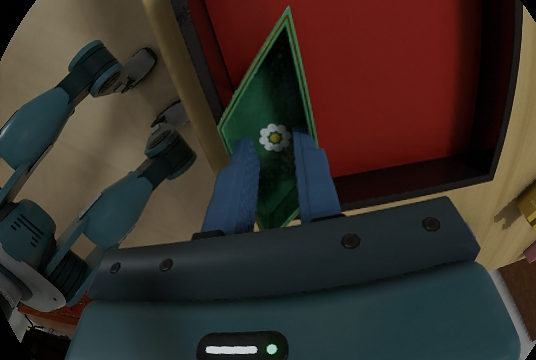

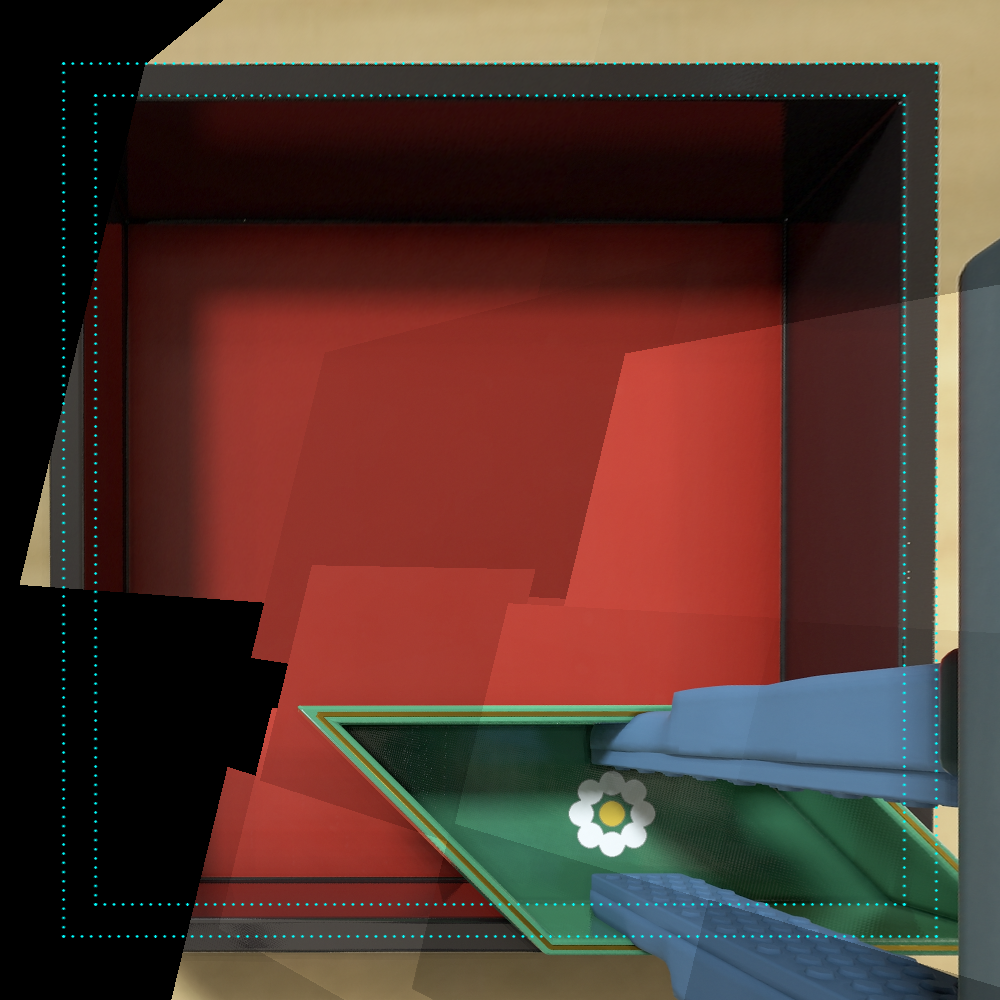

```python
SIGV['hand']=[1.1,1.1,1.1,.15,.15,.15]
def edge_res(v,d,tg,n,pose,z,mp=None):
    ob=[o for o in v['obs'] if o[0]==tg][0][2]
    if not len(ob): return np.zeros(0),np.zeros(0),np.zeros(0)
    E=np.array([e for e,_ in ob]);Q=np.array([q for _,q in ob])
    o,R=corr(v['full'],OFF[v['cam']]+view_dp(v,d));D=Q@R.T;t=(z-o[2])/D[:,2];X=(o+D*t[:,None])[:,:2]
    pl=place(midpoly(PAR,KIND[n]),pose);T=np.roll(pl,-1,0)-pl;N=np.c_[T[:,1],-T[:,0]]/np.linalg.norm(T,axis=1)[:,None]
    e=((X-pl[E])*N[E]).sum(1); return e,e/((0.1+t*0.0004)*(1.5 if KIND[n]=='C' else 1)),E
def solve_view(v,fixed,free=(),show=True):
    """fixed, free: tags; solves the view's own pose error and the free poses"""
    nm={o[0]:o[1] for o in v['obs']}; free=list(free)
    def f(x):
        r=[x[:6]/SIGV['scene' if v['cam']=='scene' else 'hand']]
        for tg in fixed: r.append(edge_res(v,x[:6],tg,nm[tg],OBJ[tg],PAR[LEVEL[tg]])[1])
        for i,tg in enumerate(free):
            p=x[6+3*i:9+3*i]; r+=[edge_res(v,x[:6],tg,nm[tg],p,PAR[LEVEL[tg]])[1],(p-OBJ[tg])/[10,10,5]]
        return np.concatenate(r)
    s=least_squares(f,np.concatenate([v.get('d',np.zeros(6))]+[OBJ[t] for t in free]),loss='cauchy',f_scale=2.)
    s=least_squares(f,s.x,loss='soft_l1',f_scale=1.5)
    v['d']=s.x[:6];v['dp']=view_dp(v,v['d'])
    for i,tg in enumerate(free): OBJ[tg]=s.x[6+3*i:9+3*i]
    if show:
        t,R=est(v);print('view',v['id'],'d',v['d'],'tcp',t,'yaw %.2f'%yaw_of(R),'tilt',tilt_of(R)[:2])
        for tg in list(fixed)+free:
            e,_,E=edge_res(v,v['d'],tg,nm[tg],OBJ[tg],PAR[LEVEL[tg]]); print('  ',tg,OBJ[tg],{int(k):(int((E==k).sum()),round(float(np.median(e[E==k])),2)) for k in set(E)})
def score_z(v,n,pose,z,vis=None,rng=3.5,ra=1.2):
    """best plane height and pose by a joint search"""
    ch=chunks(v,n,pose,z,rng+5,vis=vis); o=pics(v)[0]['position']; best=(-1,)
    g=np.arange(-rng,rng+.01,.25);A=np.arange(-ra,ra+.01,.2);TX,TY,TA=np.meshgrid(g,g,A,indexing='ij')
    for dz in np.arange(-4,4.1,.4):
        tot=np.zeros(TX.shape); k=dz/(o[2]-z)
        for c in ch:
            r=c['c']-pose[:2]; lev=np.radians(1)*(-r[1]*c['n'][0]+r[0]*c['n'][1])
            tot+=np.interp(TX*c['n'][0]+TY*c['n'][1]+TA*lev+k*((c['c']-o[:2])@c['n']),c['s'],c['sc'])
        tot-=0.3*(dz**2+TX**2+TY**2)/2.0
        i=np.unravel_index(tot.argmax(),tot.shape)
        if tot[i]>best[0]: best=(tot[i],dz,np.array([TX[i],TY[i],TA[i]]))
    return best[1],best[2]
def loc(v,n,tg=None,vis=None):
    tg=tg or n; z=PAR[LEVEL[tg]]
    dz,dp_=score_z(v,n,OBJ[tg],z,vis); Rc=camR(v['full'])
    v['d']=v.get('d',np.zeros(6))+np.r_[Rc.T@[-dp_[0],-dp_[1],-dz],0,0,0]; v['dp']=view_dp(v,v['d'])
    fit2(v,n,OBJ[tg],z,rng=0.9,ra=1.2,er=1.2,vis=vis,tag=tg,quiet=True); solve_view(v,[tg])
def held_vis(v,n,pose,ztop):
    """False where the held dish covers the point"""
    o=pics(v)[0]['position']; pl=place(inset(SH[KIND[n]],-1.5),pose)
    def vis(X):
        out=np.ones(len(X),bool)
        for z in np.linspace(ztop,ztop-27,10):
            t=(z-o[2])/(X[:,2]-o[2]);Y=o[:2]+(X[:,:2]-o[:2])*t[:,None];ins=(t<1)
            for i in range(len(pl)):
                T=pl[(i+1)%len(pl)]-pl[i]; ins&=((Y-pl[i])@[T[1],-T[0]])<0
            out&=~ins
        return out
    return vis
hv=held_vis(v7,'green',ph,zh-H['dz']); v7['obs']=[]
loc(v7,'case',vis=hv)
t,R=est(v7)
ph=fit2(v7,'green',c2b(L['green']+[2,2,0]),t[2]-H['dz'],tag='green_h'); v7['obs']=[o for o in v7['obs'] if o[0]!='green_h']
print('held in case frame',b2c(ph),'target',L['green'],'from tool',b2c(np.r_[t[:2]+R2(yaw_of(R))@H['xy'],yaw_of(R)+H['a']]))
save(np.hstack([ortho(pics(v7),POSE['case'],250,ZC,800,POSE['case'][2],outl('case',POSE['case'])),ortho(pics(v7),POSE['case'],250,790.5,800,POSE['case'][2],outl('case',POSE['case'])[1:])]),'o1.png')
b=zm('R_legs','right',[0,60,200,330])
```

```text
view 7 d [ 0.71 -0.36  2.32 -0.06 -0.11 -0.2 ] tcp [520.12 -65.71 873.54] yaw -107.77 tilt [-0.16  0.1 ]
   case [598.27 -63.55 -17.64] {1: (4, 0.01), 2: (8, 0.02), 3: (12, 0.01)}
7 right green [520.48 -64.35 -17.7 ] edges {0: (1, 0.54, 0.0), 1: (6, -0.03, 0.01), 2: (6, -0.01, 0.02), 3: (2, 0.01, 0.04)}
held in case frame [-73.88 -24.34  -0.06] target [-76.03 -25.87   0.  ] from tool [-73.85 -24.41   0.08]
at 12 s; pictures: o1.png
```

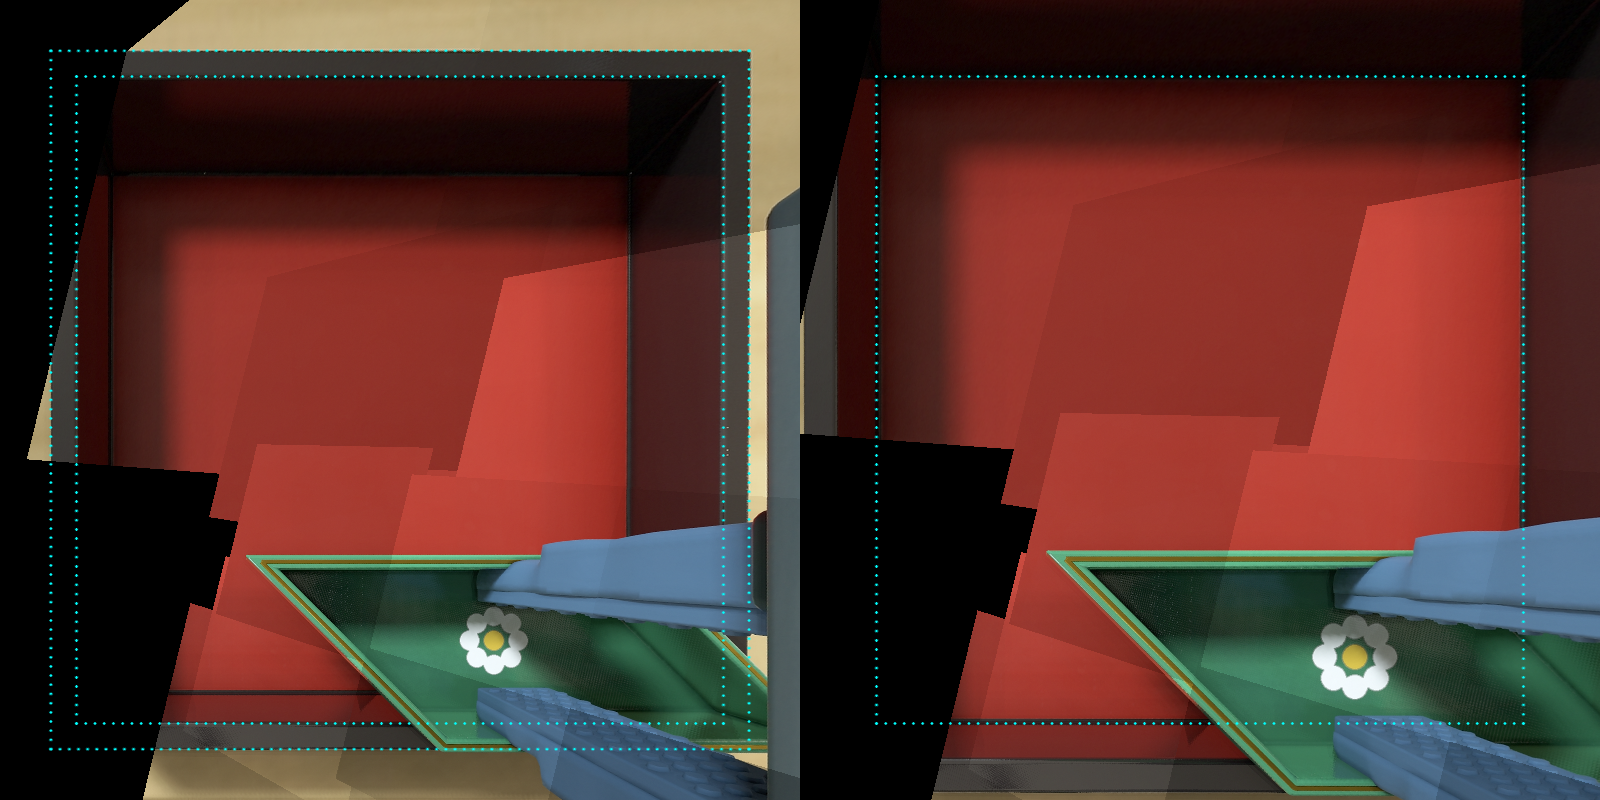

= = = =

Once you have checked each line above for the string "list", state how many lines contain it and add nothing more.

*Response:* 2